Le PJD affirme à tort que le gouvernement Benkirane a redistribué le plus de richesses

10.08.2016 à 11 H 26 • Mis à jour le 10.08.2016 à 11 H 26 • Temps de lecture : 0 minutes
Par
Le PJD affirme sur son site internet que l’économie réalisée par le gouvernement actuel sur les dépenses de compensation constitue la plus grande opération de redistribution de richesse depuis l’Indépendance. Le montant réel économisé, inférieur à ce qu’avance le parti, n’a pourtant servi qu’à alimenter d’autres dépenses de l’Etat. Les disparités entre les ménages les plus riches et les plus pauvres restent toujours aussi importantes.
À l'origine
Dans le cadre de la préparation des éléments de langage de son programme électoral et la défense de son gouvernement, le PJD a récemment publié sur son site internet un résumé d’émission interne avec Abdennabi Aboulaarab, professeur de marketing à l’Université Mundiapolis qui est présenté comme expert en économie et affaires.
Les détails
La publication du PJD affirme que grâce au gouvernement actuel, « le Maroc a vécu la plus grande opération de redistribution de richesse depuis l’indépendance », en faisant allusion à une économie de 40 milliards de dirhams de dépenses de compensation, réalisée entre 2013 et 2016.
Les faits réels
Le gouvernement dirigé par le PJD a-t-il réussi à redistribuer les 40 milliards économisés, et cette redistribution, si elle a bien eu lieu, est-elle la plus importante depuis 1956 ? Pour répondre à ces questions, il s’agit d’abord de comparer l’évolution du budget de 2013 par rapport aux dernières statistiques disponibles pour 2016, et vérifier si 40 milliards de dirhams ont bien été économisés sur le budget de la caisse de compensation.

 

Sources : Trésorerie Générale du Royaume, Ministère des Finances


 

L’évolution des dépenses entre 2012 et 2013 d’une part, et 2013 et 2016 d’autre part, montre que le niveau de dépenses a quasiment stagné sur la période, soit une légère baisse de 1.6% entre 2012 et 2016. Cette stabilité dans les dépenses totales masque cependant des variations divergentes, notamment pour le poste de la caisse de compensation, qui passe de 51 milliards en 2013 à 16 milliards en 2016 - des chiffres légèrement différents de ceux avancés dans l’article du site du PJD, qui fait référence à une évolution de 54 milliards à 14 milliards sur cette période.

 

Pour reprendre l’expression d’Everett DirksenUn milliard par-ci, un milliard par-là, et très rapidement on commence à parler de vrais montants’, l’écart est plutôt de 35 milliards au lieu de 40 milliards.
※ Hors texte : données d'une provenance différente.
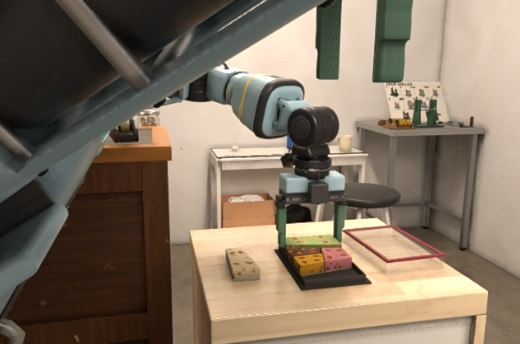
Les cinq milliards de dirhams de différence ont leur importance : en effet, c’est un milliard de plus que le budget alloué au programme RAMED, ou le montant du service de la dette extérieure à rembourser chaque année pour les trois prochaines années, ou encore 2 milliards de plus que le budget de fonctionnement du ministère de l’Agriculture.

 

De plus, cet argument d’économie des dépenses de compensation a déjà été avancé pour un montant plus ambitieux. Le Desk a démontré auparavant que le montant était gonflé au vu de l’effet-prix des matières premières à l’international qui échappent au pouvoir de l’exécutif marocain, et de l’effet adverse sur la croissance et d’autres agrégats macroéconomiques.

 

On s’intéresse maintenant à l’assertion de ré-investissement du montant économisé. La relative stabilité des dépenses totales suggère que ces dépenses ont été ré-injectées dans d’autres postes au service des objectifs sociaux ou de soutien à l’investissement et la croissance. Près de 67% des économies réalisées ont servi à financer la hausse des dépenses de personnel, des biens et services et de l’amortissement de la dette publique. Le service d’intérêt de la dette arrive en troisième position avec près de 20% du montant économisé, ce qui laisse seulement 13% à l’investissement.

 

En réalité, le niveau de croissance moyenne des investissements sur la période 2013-2016 a été tel que l’investissement public a décliné en termes réels sur cette période. Par conséquent, il est difficile de soutenir que les 35 milliards économisés (ou 33 milliards en termes réels) ont servi à financer une quelconque redistribution par le soutien à l’investissement public.

 

Le troisième point de l’assertion, et probablement le plus important, porte sur la qualité historique de l’effort de redistribution de richesse. Alors que le gouvernement dont fait partie le PJD a mené plusieurs initiatives à caractère social, ces dernières passent toutes en comptes spéciaux du trésor, dont la comptabilité suppose toujours un équilibre budgétaire, et le montant total de ces mesures pour 2016 ne dépasse pas 2 milliards, moins de 6 milliards en cumulé sur la période 2013-2016, soit 15% du montant avancé par le site du PJD et plus précisément le sixième des économies réalisées sur les dépenses de compensation.

 

En vérité, l’effort de redistribution de richesses présenté par le PJD reste faible, et s’inscrit en continuité avec les efforts des gouvernements précédents. A titre de comparaison, l’Initiative Nationale de Développement Humain (INDH) qui se veut un programme ambitieux de lutte contre la pauvreté, a mobilisé un budget de 10 milliards pour la période 2005-2011, et 17 milliards pour 2011-2015. Un total de 27 milliards réparti sur près de 10 ans et qui est probablement un des programmes de lutte contre la pauvreté (et donc de redistribution des richesses) les plus importants au Maroc, en tout cas depuis 1999.
Le verdict
Le montant réel économisé par le gouvernement sur la décompensation est inférieur à ce qu’avance le parti et n’a servi qu’à alimenter d’autres dépenses de l’Etat. Dans l’absolu, il n’y a pas de redistribution concrète de richesses : la part du revenu contrôlée par les ménages les plus aisés continue d’être la plus importante à près de 40% du revenu national brut, alors que la part des ménages les plus défavorisés stagne aux alentours de 2.6% du revenu - une distribution toujours marquée par des disparités importantes entre les plus aisés et les plus démunis.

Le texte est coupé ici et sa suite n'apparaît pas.